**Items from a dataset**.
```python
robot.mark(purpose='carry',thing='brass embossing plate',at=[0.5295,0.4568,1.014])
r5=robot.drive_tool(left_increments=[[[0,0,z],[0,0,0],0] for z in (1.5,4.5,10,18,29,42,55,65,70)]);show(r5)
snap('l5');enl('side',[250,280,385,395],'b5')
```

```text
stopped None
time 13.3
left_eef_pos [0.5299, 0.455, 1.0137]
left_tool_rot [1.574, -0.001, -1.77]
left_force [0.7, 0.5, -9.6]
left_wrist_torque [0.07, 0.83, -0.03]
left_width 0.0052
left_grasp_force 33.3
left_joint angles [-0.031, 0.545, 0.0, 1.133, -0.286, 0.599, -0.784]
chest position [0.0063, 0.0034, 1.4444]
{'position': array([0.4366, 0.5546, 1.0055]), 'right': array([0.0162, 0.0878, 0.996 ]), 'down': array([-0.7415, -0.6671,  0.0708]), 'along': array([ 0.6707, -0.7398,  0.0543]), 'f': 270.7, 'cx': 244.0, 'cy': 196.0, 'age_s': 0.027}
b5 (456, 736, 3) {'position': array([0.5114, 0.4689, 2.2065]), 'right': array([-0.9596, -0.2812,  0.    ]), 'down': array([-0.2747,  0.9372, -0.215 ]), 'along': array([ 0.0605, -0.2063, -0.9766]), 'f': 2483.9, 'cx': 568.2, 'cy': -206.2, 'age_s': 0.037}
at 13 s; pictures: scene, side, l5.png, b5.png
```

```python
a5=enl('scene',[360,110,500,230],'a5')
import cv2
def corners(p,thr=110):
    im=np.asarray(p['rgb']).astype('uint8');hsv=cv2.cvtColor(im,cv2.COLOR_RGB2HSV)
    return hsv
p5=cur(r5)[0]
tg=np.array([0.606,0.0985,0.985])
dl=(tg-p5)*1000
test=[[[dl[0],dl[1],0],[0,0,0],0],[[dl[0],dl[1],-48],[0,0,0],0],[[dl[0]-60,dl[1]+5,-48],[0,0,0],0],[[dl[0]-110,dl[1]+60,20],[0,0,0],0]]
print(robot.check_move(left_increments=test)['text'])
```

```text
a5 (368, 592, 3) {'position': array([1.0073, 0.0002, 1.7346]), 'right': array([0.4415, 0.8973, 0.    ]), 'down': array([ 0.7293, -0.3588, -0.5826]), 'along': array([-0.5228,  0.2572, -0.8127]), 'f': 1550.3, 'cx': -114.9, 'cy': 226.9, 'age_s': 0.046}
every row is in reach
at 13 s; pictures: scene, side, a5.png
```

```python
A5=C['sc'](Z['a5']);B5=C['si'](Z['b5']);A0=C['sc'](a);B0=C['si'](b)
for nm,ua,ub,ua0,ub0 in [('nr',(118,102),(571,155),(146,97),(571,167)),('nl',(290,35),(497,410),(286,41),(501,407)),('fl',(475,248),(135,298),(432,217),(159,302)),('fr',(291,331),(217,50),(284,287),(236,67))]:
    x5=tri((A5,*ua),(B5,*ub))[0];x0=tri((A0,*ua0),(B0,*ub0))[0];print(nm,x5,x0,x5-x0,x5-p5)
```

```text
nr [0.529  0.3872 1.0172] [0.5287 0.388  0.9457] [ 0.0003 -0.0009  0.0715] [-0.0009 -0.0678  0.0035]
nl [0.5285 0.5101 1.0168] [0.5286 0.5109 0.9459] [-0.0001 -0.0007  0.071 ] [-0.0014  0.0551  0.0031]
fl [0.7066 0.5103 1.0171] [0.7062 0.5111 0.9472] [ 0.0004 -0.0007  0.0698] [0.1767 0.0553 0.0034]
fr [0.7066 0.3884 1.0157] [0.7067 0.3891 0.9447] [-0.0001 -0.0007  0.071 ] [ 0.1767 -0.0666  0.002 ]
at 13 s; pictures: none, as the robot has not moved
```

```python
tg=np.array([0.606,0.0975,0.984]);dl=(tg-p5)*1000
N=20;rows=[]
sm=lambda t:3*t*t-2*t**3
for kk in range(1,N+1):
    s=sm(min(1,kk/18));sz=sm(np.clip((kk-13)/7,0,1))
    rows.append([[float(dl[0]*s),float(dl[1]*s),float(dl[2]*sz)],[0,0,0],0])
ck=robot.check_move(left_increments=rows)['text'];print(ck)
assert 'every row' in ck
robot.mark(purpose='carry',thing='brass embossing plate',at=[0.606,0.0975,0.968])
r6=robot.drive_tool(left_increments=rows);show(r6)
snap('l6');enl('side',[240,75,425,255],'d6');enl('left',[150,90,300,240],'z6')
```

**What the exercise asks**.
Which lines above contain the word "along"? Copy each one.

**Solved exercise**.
{'position': array([0.4366, 0.5546, 1.0055]), 'right': array([0.0162, 0.0878, 0.996 ]), 'down': array([-0.7415, -0.6671,  0.0708]), 'along': array([ 0.6707, -0.7398,  0.0543]), 'f': 270.7, 'cx': 244.0, 'cy': 196.0, 'age_s': 0.027}
b5 (456, 736, 3) {'position': array([0.5114, 0.4689, 2.2065]), 'right': array([-0.9596, -0.2812,  0.    ]), 'down': array([-0.2747,  0.9372, -0.215 ]), 'along': array([ 0.0605, -0.2063, -0.9766]), 'f': 2483.9, 'cx': 568.2, 'cy': -206.2, 'age_s': 0.037}
a5 (368, 592, 3) {'position': array([1.0073, 0.0002, 1.7346]), 'right': array([0.4415, 0.8973, 0.    ]), 'down': array([ 0.7293, -0.3588, -0.5826]), 'along': array([-0.5228,  0.2572, -0.8127]), 'f': 1550.3, 'cx': -114.9, 'cy': 226.9, 'age_s': 0.046}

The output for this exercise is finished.